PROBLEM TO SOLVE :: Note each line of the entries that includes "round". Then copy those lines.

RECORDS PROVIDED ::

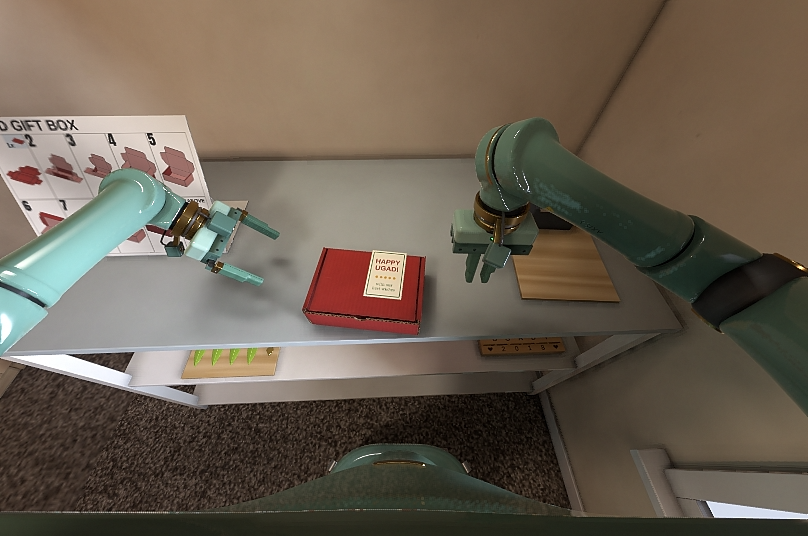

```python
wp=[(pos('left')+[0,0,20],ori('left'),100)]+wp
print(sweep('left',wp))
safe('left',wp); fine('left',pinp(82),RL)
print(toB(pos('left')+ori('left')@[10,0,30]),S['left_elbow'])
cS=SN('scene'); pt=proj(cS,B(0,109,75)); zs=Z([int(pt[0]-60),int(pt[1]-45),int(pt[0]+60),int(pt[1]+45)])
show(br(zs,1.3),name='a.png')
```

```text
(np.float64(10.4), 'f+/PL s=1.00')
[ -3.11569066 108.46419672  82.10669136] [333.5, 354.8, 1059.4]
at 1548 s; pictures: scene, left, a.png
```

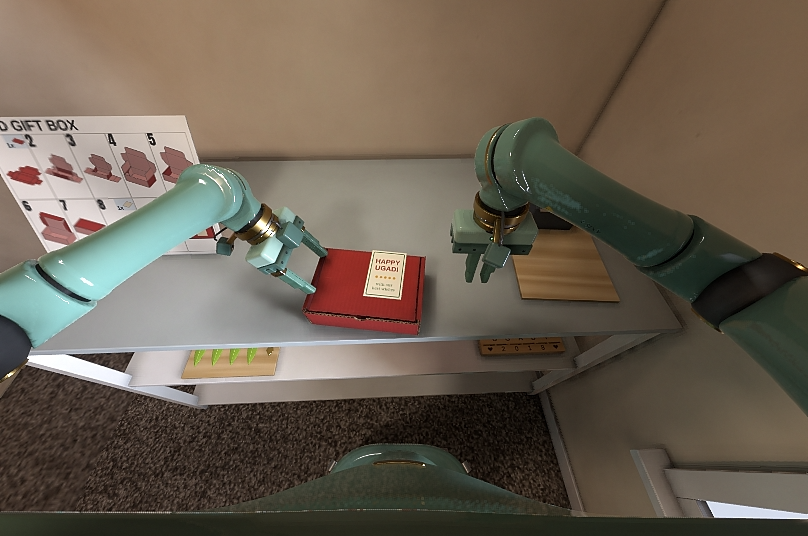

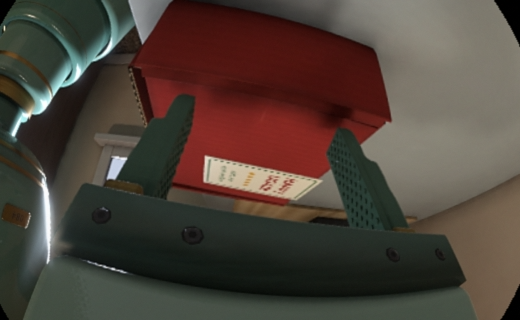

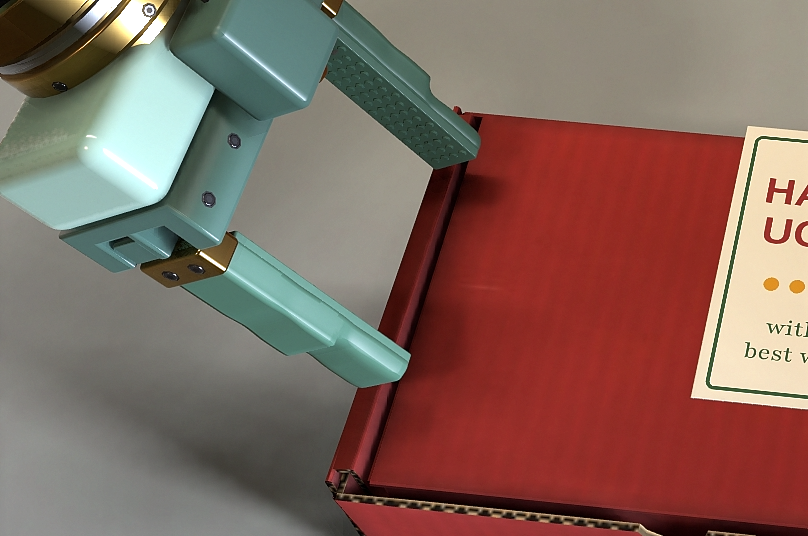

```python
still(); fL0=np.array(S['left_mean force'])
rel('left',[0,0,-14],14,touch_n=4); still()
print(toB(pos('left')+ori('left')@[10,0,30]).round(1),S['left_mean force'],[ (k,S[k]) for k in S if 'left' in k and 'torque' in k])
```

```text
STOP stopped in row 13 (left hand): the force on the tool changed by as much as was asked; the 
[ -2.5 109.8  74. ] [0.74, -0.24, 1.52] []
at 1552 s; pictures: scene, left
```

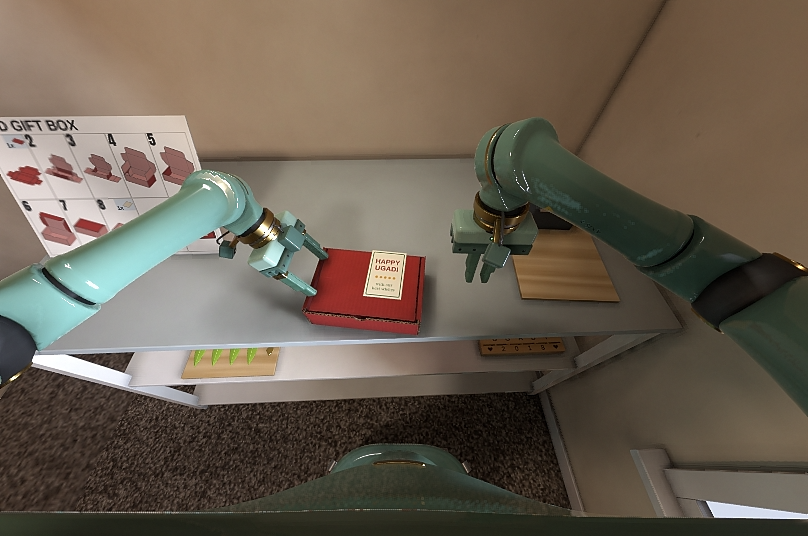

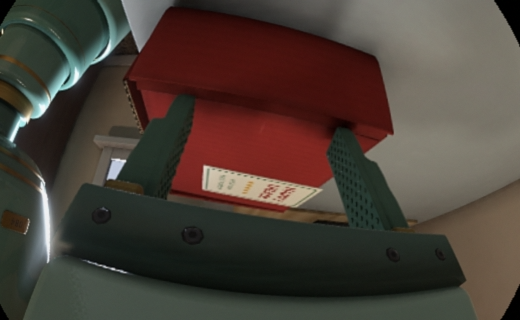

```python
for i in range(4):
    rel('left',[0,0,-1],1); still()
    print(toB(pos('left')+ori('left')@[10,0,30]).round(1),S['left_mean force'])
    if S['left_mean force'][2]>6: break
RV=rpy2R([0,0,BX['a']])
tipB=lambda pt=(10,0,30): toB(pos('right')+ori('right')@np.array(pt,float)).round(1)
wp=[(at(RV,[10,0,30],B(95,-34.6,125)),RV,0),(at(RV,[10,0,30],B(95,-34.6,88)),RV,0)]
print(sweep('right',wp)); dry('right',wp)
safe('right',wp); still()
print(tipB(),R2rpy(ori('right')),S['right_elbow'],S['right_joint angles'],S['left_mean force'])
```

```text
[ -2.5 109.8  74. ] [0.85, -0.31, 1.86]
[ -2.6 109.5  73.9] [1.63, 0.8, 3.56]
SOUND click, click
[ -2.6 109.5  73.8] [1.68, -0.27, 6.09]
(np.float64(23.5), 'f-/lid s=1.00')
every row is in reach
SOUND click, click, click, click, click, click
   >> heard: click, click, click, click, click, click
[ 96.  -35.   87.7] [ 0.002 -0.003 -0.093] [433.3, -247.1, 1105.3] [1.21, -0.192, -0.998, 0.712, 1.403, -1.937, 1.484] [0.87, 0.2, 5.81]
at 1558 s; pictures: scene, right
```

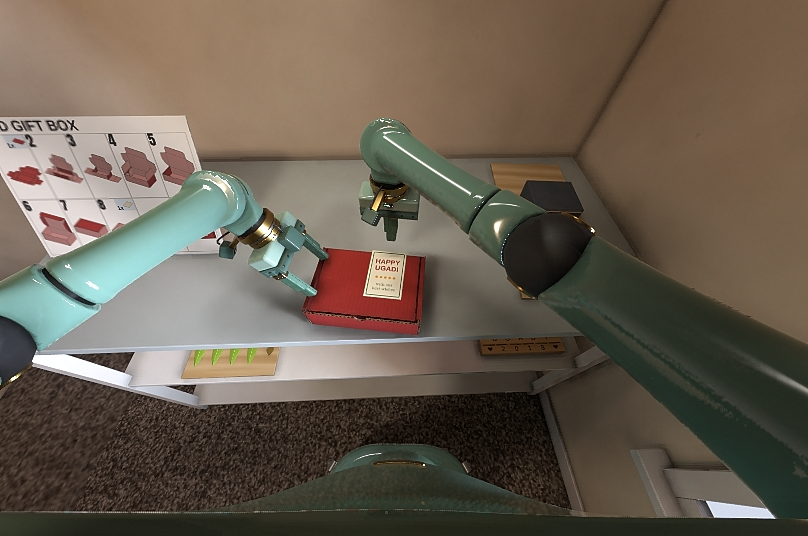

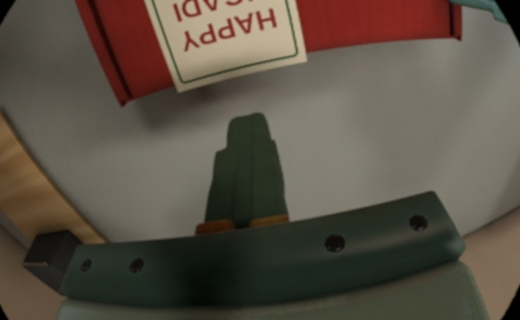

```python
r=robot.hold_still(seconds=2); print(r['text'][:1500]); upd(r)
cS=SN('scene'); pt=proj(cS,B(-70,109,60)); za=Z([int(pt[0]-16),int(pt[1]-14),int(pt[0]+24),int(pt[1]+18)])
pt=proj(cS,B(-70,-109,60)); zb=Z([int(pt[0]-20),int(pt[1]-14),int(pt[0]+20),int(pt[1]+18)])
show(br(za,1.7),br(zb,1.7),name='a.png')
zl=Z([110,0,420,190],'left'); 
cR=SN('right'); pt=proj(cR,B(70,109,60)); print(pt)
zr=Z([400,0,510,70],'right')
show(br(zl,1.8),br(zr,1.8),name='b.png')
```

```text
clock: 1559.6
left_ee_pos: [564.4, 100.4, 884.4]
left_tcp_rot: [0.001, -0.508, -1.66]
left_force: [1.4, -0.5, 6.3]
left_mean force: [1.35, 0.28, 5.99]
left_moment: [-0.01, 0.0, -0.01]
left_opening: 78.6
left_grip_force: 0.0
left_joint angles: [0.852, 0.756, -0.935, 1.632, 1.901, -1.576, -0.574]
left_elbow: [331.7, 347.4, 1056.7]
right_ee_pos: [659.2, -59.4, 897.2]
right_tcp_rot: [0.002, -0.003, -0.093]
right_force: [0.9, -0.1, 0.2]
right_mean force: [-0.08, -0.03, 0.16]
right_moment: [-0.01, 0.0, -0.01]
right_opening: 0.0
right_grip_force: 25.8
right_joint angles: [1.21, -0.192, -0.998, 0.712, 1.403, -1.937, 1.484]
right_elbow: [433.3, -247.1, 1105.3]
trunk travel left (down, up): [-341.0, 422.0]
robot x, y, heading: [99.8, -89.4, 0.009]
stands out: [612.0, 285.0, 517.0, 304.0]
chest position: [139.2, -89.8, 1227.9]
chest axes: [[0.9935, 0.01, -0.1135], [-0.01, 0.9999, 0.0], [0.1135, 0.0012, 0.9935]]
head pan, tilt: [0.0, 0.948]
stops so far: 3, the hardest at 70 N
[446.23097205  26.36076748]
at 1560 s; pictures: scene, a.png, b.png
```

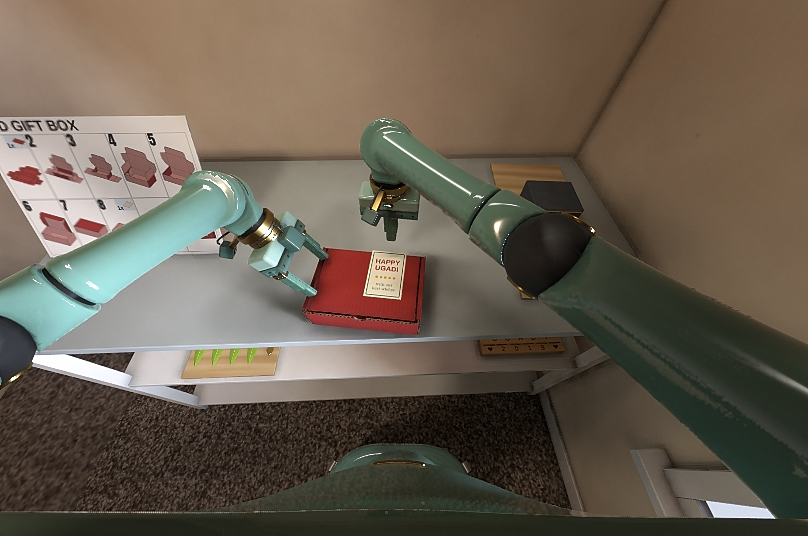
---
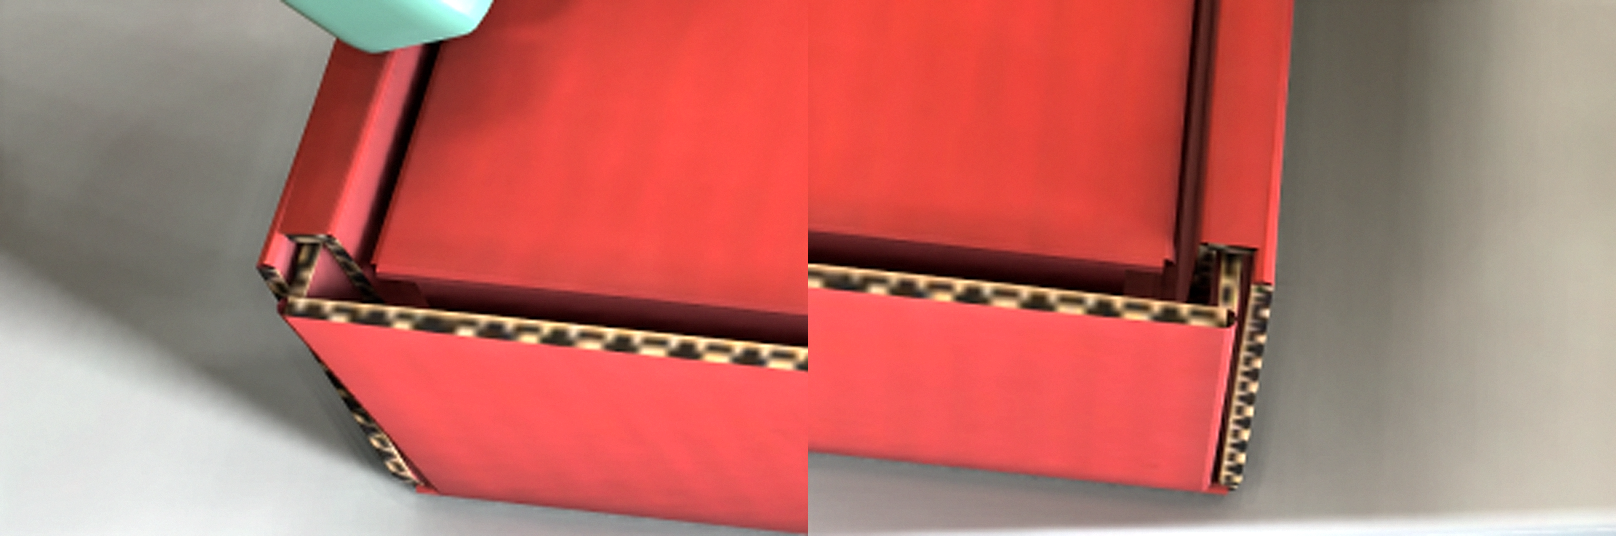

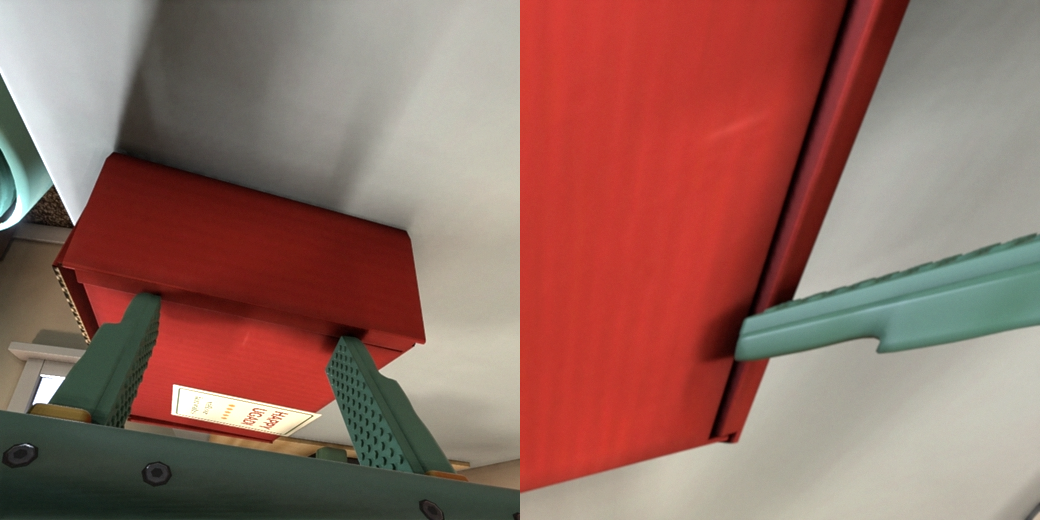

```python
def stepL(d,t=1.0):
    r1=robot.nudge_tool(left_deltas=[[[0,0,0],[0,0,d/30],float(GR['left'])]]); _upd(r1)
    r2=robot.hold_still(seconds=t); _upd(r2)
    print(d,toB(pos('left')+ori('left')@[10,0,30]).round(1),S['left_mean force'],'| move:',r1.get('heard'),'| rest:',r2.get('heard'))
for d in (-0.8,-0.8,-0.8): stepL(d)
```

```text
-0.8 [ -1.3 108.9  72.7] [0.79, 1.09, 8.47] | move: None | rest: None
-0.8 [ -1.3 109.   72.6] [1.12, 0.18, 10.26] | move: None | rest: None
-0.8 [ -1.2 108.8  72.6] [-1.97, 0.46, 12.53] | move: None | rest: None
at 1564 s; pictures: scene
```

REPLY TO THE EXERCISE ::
print(toB(pos('left')+ori('left')@[10,0,30]).round(1),S['left_mean force'],[ (k,S[k]) for k in S if 'left' in k and 'torque' in k])
    print(toB(pos('left')+ori('left')@[10,0,30]).round(1),S['left_mean force'])
tipB=lambda pt=(10,0,30): toB(pos('right')+ori('right')@np.array(pt,float)).round(1)
    print(d,toB(pos('left')+ori('left')@[10,0,30]).round(1),S['left_mean force'],'| move:',r1.get('heard'),'| rest:',r2.get('heard'))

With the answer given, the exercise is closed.